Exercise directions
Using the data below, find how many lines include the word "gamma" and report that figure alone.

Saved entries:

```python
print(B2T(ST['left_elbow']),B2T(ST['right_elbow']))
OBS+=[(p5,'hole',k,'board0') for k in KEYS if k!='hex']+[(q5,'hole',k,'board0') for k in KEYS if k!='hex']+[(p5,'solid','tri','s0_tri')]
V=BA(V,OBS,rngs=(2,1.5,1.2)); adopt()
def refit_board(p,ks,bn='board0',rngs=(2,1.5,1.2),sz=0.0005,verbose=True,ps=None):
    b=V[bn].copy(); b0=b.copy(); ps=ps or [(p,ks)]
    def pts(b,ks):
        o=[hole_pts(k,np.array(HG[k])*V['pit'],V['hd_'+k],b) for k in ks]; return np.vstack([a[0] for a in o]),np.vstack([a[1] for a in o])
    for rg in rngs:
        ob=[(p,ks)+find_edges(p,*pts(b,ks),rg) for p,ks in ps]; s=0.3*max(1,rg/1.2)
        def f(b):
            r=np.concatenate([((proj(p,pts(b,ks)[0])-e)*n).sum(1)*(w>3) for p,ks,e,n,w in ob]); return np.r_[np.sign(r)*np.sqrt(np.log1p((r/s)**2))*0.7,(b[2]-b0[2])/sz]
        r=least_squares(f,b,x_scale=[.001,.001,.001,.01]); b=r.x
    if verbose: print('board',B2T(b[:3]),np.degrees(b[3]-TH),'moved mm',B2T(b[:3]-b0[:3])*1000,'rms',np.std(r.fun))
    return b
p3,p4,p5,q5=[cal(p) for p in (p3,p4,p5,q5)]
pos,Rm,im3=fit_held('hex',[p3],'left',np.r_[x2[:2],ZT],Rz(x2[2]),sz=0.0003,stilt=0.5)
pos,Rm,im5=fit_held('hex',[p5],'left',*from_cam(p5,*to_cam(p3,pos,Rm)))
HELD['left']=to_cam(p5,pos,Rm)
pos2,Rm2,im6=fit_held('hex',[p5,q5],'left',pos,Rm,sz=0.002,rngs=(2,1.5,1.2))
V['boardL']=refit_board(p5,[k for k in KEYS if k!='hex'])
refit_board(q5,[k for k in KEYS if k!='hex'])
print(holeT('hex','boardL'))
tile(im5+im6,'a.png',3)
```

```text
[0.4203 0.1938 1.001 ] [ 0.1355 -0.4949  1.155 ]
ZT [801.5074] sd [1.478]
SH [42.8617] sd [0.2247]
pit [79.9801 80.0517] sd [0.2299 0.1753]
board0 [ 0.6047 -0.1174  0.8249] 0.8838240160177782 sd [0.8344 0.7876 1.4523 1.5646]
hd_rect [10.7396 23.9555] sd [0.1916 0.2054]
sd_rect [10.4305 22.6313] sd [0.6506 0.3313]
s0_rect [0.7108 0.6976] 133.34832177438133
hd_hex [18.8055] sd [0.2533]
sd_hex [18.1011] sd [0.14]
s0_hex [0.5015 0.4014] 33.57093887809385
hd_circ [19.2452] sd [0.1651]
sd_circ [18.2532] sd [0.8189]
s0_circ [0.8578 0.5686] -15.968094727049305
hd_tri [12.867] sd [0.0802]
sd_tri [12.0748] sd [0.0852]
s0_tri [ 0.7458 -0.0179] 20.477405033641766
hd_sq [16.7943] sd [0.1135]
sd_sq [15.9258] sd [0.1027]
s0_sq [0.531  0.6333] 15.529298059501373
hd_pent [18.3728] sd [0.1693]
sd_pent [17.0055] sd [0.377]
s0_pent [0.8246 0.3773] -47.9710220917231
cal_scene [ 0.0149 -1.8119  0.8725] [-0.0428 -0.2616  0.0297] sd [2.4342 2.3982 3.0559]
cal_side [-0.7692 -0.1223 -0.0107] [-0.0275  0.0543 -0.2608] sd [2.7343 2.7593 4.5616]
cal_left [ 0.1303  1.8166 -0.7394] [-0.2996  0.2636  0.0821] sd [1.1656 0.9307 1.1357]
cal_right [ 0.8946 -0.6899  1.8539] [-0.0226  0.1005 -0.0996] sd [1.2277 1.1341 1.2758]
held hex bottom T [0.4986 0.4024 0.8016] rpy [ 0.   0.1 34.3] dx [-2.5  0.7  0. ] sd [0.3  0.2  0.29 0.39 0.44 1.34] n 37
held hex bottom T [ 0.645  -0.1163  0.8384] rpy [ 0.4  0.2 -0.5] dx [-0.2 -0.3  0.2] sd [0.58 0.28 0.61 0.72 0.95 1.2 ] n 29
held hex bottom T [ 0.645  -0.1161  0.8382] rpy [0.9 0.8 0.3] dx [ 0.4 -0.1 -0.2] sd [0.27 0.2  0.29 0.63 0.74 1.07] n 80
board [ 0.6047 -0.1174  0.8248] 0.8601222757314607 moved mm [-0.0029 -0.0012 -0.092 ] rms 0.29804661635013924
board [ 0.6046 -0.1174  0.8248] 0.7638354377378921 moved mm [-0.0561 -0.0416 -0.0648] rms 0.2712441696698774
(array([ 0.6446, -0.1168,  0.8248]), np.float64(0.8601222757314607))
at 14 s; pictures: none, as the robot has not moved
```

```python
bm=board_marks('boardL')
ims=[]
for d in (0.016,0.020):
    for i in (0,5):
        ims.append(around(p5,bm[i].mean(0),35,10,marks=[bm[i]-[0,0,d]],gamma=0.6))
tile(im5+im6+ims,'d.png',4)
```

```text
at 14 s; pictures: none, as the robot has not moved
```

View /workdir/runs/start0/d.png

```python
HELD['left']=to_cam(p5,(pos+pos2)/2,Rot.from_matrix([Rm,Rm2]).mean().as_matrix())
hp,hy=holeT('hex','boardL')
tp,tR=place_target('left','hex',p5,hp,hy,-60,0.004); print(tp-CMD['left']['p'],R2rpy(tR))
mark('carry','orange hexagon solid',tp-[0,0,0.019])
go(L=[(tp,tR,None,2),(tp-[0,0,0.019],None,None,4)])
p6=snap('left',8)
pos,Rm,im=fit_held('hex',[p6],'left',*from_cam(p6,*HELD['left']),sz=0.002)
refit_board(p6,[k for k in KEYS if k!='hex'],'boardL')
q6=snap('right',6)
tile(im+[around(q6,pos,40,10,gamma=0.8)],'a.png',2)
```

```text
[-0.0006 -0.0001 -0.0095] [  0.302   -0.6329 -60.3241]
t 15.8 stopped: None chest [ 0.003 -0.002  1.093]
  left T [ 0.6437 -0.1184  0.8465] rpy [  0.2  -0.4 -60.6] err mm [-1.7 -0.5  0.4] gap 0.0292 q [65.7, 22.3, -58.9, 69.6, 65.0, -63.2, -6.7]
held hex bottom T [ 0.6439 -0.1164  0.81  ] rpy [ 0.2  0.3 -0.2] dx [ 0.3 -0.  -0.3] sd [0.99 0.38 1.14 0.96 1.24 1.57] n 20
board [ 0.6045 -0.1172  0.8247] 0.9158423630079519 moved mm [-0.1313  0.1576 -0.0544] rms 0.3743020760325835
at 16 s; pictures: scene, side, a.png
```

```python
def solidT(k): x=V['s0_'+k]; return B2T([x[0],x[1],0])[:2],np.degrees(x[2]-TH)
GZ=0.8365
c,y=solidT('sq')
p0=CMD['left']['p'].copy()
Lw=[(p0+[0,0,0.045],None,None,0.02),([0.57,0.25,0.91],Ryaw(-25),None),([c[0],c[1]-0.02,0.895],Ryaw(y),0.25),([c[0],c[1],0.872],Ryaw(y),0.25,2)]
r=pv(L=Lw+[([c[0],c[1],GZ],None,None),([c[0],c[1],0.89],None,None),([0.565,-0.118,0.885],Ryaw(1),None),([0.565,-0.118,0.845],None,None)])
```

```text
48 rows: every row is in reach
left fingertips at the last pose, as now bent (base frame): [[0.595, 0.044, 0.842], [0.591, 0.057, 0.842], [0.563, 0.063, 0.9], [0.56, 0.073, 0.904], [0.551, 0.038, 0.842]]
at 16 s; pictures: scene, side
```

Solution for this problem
2